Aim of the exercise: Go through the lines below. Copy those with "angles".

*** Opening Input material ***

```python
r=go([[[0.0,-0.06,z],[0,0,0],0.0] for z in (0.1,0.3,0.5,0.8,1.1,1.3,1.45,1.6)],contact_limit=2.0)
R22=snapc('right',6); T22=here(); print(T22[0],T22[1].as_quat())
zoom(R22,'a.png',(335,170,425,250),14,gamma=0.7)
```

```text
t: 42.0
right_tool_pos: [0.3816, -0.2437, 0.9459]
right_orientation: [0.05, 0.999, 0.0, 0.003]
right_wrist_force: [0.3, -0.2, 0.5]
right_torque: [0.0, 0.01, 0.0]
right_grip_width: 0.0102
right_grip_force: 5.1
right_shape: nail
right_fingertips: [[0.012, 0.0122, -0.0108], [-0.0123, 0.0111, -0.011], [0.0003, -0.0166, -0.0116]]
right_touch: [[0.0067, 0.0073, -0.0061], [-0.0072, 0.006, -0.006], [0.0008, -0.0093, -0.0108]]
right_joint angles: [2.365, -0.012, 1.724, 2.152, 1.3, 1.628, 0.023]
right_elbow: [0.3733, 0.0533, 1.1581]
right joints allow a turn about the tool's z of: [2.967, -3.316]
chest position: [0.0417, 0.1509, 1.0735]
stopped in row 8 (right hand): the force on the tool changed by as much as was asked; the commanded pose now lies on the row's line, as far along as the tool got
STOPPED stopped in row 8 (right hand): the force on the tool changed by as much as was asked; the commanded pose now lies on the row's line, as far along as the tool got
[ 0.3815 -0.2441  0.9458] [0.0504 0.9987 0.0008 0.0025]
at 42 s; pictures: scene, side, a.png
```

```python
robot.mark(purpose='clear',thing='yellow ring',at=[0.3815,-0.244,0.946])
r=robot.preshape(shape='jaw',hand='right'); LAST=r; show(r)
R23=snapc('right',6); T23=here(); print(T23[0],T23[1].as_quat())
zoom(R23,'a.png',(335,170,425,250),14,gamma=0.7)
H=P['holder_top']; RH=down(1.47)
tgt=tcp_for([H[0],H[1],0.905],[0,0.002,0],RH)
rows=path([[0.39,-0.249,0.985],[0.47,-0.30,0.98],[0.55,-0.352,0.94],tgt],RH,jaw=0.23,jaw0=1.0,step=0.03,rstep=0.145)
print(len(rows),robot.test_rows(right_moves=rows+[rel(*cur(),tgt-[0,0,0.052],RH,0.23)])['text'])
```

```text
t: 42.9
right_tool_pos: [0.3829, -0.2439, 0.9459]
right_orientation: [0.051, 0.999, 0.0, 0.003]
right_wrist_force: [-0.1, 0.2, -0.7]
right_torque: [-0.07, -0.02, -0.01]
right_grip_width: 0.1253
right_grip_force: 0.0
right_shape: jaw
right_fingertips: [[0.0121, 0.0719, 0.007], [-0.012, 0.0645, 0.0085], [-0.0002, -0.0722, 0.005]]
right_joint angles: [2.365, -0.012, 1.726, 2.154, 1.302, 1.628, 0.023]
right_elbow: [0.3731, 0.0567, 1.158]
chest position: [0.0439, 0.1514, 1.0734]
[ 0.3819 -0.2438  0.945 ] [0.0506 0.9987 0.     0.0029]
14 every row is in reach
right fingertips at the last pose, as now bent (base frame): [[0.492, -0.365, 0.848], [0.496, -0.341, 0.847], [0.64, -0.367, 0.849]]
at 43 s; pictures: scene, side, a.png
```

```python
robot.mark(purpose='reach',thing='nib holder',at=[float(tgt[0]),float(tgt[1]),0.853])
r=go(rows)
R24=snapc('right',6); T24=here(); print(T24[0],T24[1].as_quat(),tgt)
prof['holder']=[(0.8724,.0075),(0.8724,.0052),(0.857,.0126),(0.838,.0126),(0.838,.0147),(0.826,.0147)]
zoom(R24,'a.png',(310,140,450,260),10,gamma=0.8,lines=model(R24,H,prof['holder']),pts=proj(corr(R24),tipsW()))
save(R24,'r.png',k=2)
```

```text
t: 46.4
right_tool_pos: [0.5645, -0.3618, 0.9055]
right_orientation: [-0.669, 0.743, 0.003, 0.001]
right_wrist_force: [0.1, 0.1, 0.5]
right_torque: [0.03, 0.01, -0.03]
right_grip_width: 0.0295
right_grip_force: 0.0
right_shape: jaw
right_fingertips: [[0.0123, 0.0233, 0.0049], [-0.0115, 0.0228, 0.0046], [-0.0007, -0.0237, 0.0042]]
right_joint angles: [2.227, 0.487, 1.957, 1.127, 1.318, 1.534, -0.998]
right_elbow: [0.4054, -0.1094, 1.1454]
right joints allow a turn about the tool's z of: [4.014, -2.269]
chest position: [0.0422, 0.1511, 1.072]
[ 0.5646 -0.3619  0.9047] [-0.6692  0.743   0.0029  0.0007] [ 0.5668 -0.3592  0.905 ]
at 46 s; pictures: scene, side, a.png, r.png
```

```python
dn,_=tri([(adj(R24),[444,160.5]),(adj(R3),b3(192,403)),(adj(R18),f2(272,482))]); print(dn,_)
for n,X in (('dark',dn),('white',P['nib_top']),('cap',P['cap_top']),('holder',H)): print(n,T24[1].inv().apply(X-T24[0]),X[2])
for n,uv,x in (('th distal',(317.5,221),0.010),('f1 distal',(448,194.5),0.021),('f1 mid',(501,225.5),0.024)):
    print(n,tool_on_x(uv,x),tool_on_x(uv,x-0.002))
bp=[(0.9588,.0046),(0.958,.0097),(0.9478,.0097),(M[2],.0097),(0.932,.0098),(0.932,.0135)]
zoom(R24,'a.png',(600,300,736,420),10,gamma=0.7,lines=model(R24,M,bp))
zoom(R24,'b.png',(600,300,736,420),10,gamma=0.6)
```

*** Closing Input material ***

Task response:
right_joint angles: [2.365, -0.012, 1.724, 2.152, 1.3, 1.628, 0.023]
right_joint angles: [2.365, -0.012, 1.726, 2.154, 1.302, 1.628, 0.023]
right_joint angles: [2.227, 0.487, 1.957, 1.127, 1.318, 1.534, -0.998]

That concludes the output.